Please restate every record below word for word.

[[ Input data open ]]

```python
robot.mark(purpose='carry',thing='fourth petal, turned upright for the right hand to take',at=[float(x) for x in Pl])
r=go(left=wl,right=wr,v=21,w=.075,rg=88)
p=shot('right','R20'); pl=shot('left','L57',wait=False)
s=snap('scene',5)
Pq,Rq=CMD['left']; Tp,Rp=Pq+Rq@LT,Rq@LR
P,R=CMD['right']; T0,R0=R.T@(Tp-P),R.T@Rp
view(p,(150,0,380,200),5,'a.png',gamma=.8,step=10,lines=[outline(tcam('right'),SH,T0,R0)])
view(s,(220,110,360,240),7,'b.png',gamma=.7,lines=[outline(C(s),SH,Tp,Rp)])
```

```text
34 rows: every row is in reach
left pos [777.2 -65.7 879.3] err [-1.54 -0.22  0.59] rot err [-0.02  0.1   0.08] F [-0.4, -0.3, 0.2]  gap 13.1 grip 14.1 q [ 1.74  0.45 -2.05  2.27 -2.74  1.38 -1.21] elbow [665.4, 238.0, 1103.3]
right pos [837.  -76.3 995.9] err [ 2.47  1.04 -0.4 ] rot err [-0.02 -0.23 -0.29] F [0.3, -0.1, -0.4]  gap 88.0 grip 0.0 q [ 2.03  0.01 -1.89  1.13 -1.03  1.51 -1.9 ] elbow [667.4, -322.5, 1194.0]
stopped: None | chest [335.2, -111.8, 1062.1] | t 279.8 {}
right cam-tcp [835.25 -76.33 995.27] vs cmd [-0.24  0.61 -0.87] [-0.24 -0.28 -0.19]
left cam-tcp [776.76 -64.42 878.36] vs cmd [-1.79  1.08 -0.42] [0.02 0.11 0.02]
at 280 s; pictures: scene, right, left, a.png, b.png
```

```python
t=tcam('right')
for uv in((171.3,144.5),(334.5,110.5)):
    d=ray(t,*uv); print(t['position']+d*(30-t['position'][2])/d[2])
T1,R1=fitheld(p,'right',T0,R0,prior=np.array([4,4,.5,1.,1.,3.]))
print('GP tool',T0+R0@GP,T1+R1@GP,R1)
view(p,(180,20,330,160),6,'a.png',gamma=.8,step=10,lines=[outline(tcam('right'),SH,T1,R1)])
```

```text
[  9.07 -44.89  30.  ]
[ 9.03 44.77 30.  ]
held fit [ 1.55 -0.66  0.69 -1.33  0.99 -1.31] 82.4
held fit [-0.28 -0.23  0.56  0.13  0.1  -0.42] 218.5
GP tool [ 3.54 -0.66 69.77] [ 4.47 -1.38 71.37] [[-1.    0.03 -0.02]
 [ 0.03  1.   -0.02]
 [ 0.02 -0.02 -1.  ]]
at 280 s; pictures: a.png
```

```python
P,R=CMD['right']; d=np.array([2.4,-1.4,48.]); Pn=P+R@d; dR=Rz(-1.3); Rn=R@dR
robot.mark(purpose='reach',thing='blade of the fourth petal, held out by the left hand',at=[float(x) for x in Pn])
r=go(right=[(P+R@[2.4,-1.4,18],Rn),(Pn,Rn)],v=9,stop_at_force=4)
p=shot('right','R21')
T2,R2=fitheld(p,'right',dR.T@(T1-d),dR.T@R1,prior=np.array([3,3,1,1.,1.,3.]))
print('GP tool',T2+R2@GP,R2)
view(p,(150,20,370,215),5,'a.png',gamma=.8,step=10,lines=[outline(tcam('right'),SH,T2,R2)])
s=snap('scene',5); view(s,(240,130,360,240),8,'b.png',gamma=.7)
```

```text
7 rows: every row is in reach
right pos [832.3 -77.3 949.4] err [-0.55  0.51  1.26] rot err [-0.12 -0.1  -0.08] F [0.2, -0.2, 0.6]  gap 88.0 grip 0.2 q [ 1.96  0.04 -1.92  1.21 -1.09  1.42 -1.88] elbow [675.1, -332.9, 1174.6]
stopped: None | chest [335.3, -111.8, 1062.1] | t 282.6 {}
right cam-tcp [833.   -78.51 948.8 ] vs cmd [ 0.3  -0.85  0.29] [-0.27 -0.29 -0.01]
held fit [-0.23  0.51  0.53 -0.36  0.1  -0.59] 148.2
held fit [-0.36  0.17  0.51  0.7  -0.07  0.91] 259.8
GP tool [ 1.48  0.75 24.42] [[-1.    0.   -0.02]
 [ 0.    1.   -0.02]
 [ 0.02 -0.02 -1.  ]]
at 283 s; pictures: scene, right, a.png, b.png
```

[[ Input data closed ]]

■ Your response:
```python
robot.mark(purpose='carry',thing='fourth petal, turned upright for the right hand to take',at=[float(x) for x in Pl])
r=go(left=wl,right=wr,v=21,w=.075,rg=88)
p=shot('right','R20'); pl=shot('left','L57',wait=False)
s=snap('scene',5)
Pq,Rq=CMD['left']; Tp,Rp=Pq+Rq@LT,Rq@LR
P,R=CMD['right']; T0,R0=R.T@(Tp-P),R.T@Rp
view(p,(150,0,380,200),5,'a.png',gamma=.8,step=10,lines=[outline(tcam('right'),SH,T0,R0)])
view(s,(220,110,360,240),7,'b.png',gamma=.7,lines=[outline(C(s),SH,Tp,Rp)])
```

```text
34 rows: every row is in reach
left pos [777.2 -65.7 879.3] err [-1.54 -0.22  0.59] rot err [-0.02  0.1   0.08] F [-0.4, -0.3, 0.2]  gap 13.1 grip 14.1 q [ 1.74  0.45 -2.05  2.27 -2.74  1.38 -1.21] elbow [665.4, 238.0, 1103.3]
right pos [837.  -76.3 995.9] err [ 2.47  1.04 -0.4 ] rot err [-0.02 -0.23 -0.29] F [0.3, -0.1, -0.4]  gap 88.0 grip 0.0 q [ 2.03  0.01 -1.89  1.13 -1.03  1.51 -1.9 ] elbow [667.4, -322.5, 1194.0]
stopped: None | chest [335.2, -111.8, 1062.1] | t 279.8 {}
right cam-tcp [835.25 -76.33 995.27] vs cmd [-0.24  0.61 -0.87] [-0.24 -0.28 -0.19]
left cam-tcp [776.76 -64.42 878.36] vs cmd [-1.79  1.08 -0.42] [0.02 0.11 0.02]
at 280 s; pictures: scene, right, left, a.png, b.png
```

```python
t=tcam('right')
for uv in((171.3,144.5),(334.5,110.5)):
    d=ray(t,*uv); print(t['position']+d*(30-t['position'][2])/d[2])
T1,R1=fitheld(p,'right',T0,R0,prior=np.array([4,4,.5,1.,1.,3.]))
print('GP tool',T0+R0@GP,T1+R1@GP,R1)
view(p,(180,20,330,160),6,'a.png',gamma=.8,step=10,lines=[outline(tcam('right'),SH,T1,R1)])
```

```text
[  9.07 -44.89  30.  ]
[ 9.03 44.77 30.  ]
held fit [ 1.55 -0.66  0.69 -1.33  0.99 -1.31] 82.4
held fit [-0.28 -0.23  0.56  0.13  0.1  -0.42] 218.5
GP tool [ 3.54 -0.66 69.77] [ 4.47 -1.38 71.37] [[-1.    0.03 -0.02]
 [ 0.03  1.   -0.02]
 [ 0.02 -0.02 -1.  ]]
at 280 s; pictures: a.png
```

```python
P,R=CMD['right']; d=np.array([2.4,-1.4,48.]); Pn=P+R@d; dR=Rz(-1.3); Rn=R@dR
robot.mark(purpose='reach',thing='blade of the fourth petal, held out by the left hand',at=[float(x) for x in Pn])
r=go(right=[(P+R@[2.4,-1.4,18],Rn),(Pn,Rn)],v=9,stop_at_force=4)
p=shot('right','R21')
T2,R2=fitheld(p,'right',dR.T@(T1-d),dR.T@R1,prior=np.array([3,3,1,1.,1.,3.]))
print('GP tool',T2+R2@GP,R2)
view(p,(150,20,370,215),5,'a.png',gamma=.8,step=10,lines=[outline(tcam('right'),SH,T2,R2)])
s=snap('scene',5); view(s,(240,130,360,240),8,'b.png',gamma=.7)
```

```text
7 rows: every row is in reach
right pos [832.3 -77.3 949.4] err [-0.55  0.51  1.26] rot err [-0.12 -0.1  -0.08] F [0.2, -0.2, 0.6]  gap 88.0 grip 0.2 q [ 1.96  0.04 -1.92  1.21 -1.09  1.42 -1.88] elbow [675.1, -332.9, 1174.6]
stopped: None | chest [335.3, -111.8, 1062.1] | t 282.6 {}
right cam-tcp [833.   -78.51 948.8 ] vs cmd [ 0.3  -0.85  0.29] [-0.27 -0.29 -0.01]
held fit [-0.23  0.51  0.53 -0.36  0.1  -0.59] 148.2
held fit [-0.36  0.17  0.51  0.7  -0.07  0.91] 259.8
GP tool [ 1.48  0.75 24.42] [[-1.    0.   -0.02]
 [ 0.    1.   -0.02]
 [ 0.02 -0.02 -1.  ]]
at 283 s; pictures: scene, right, a.png, b.png
```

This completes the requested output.